Er, I meant 'size-specific' of course.

[Chris Peterson]

On 12/12/11 8:46 PM, L. David Baron wrote:
> Speaking of integral types: I think we should also be using size_t
> (and occasionally ptrdiff_t) considerably more widely. These types
> should be the most likely to correspond to the size of the address
> space, which makes them the right thing to use for things like array
> sizes/lengths, allocation sizes, and reference counts.

size_t can be 64-bits, which would bloat objects with size_t member
variables that rarely need to track array or allocation sizes larger
than 4GB.

size_t could also be problematic for reference counts. Since size_t is
unsigned, detecting reference count overflow or underflow with debug
asserts would be more difficult.

FWIW, Google's C++ Style Guide recommends using "naked" signed ints for
most integers:

https://google-styleguide.googlecode.com/svn/trunk/cppguide.xml#Integer_Types


chris

[Benoit Jacob]

2011/12/13 Chris Peterson <cpet...@mozilla.com>:

> On 12/12/11 8:46 PM, L. David Baron wrote:
>>
>> Speaking of integral types:  I think we should also be using size_t
>> (and occasionally ptrdiff_t) considerably more widely.  These types
>> should be the most likely to correspond to the size of the address
>> space, which makes them the right thing to use for things like array
>> sizes/lengths, allocation sizes, and reference counts.
>
>
>
> size_t can be 64-bits, which would bloat objects with size_t member
> variables that rarely need to track array or allocation sizes larger than
> 4GB.

First, that only applies to "storage" variables as opposed to local
variables in functions.
Then, one would have to have solid evidence to show that replacing a
size_t by a uint32 is worth it: otherwise that seems like premature
optimization.

>
> size_t could also be problematic for reference counts.

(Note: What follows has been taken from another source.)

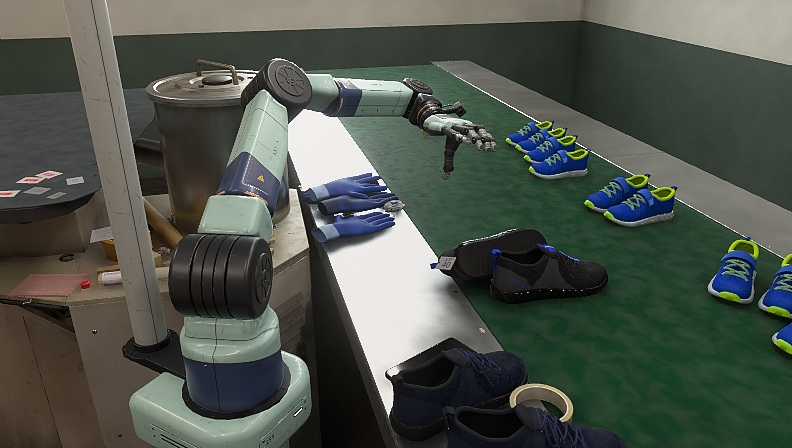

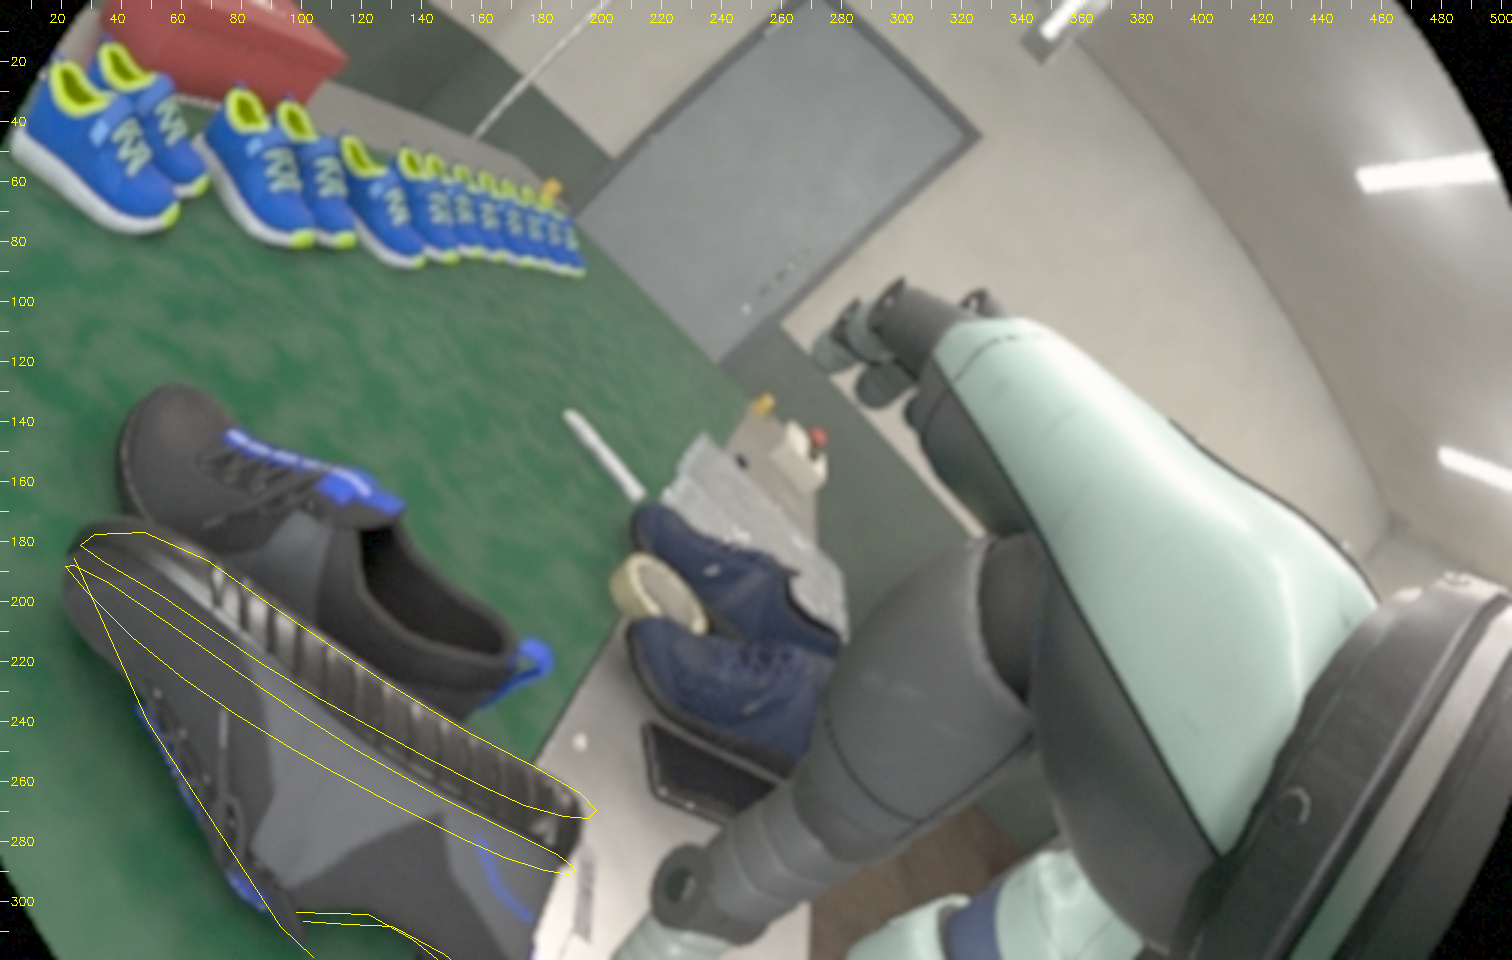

Since size_t is
> unsigned, detecting reference count overflow or underflow with debug asserts
> would be more difficult.

Thankfully there's ptrdiff_t for when one needs a signed variant of size_t.

(Likewise, intptr_t vs uintptr_t)

>
> FWIW, Google's C++ Style Guide recommends using "naked" signed ints for most
> integers:
>
> https://google-styleguide.googlecode.com/svn/trunk/cppguide.xml#Integer_Types

I interprete this differently: AFAICS it only says that among
char,short,int,long,... they only use int.

In C++, size_t and ptrdiff_t are not built-in types, they're just
typedefs (in std:: namespace). So the google styleguide is not
excluding them.

Benoit



>
>
> chris

[Karl Tomlinson]

Chris Peterson writes:

> On 12/12/11 8:46 PM, L. David Baron wrote:
> size_t could also be problematic for reference counts. Since
> size_t is unsigned, detecting reference count overflow or
> underflow with debug asserts would be more difficult.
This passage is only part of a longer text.